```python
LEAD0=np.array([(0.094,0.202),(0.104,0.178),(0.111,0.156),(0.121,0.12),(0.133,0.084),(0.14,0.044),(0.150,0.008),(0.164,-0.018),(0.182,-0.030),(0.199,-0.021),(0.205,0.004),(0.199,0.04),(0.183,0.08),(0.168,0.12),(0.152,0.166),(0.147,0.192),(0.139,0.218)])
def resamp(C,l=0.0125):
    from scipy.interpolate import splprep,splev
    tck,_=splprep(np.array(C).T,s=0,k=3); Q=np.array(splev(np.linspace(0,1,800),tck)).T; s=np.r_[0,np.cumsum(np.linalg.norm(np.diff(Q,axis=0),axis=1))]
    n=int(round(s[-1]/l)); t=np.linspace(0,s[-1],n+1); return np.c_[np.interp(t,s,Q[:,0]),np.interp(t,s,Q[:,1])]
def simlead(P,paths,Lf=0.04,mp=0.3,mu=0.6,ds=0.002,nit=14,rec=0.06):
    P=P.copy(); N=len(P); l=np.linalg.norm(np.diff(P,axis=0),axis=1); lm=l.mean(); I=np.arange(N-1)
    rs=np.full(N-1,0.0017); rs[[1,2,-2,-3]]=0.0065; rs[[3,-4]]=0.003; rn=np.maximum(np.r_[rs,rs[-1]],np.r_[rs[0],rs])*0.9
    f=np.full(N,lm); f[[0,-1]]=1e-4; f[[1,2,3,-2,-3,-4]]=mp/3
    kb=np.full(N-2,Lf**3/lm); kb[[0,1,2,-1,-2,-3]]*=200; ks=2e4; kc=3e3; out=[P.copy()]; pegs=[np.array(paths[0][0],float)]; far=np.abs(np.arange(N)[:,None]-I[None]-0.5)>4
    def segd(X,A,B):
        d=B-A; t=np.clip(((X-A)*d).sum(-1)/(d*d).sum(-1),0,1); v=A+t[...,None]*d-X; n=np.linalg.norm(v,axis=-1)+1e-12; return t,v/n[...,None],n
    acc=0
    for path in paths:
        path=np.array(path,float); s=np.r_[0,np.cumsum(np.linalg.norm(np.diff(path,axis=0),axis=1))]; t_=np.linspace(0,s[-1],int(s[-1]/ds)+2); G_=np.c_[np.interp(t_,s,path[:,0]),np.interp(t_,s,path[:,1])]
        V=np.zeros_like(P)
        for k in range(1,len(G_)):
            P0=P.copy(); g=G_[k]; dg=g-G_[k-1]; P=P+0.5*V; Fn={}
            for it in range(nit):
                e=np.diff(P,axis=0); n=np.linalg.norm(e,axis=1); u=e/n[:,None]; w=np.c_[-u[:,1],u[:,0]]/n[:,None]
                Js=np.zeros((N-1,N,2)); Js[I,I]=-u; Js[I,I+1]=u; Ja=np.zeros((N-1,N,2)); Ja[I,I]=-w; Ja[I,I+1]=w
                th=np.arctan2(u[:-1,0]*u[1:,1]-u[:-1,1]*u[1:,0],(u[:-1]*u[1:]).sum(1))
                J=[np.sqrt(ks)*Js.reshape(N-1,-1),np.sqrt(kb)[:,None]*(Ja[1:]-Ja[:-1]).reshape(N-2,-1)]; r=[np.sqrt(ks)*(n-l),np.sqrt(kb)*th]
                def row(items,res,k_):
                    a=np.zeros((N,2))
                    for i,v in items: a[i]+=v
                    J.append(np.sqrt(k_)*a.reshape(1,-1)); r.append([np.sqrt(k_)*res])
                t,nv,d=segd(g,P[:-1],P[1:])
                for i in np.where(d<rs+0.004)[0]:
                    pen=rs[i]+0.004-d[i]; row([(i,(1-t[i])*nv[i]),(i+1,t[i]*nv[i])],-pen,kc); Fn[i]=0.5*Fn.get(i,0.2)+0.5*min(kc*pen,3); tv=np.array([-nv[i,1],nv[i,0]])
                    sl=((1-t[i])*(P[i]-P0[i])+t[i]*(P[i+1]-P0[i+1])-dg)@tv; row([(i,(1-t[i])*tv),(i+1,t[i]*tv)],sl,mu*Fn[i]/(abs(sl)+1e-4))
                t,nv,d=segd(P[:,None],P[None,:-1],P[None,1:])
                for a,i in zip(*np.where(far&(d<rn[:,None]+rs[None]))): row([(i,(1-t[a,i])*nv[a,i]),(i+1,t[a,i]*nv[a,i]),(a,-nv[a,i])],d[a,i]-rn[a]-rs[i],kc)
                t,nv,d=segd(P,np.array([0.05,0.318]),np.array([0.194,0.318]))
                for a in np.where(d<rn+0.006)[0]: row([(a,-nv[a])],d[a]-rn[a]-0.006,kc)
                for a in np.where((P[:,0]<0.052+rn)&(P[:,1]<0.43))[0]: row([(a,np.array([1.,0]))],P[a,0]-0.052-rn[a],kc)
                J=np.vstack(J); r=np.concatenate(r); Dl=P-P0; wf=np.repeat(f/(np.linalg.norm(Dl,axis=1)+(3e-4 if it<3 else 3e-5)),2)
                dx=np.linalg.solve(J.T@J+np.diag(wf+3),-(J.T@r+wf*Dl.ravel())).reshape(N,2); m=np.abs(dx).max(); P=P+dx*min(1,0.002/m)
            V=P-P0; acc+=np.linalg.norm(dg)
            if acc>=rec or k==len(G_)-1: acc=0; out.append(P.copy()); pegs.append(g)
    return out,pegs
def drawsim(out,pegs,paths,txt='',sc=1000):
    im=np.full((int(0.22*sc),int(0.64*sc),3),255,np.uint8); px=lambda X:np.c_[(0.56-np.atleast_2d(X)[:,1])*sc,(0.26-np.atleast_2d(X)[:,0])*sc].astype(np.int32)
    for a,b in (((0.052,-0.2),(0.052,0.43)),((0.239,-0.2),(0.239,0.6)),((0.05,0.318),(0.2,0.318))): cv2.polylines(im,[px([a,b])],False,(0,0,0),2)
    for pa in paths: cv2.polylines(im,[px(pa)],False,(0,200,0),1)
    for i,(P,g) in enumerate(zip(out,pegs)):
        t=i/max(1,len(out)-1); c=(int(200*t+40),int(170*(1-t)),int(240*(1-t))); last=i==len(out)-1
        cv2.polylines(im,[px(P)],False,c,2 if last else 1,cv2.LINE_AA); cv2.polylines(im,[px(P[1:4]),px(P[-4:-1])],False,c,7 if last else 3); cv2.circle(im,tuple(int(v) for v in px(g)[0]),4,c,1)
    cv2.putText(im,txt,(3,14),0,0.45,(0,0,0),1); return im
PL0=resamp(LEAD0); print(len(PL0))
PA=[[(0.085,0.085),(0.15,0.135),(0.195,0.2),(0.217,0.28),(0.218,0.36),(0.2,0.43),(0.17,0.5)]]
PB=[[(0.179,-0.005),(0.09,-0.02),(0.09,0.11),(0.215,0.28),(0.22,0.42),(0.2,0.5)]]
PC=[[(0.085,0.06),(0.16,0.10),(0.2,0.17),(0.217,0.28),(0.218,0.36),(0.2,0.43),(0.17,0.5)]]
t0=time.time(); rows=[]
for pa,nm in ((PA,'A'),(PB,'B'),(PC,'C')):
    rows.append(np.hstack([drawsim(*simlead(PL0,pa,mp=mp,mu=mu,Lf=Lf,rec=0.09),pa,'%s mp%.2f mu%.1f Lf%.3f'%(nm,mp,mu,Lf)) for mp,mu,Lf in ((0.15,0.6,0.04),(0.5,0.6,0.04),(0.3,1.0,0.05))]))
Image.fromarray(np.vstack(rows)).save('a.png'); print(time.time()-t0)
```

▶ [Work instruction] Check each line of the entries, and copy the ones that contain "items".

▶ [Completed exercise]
                def row(items,res,k_):
                    for i,v in items: a[i]+=v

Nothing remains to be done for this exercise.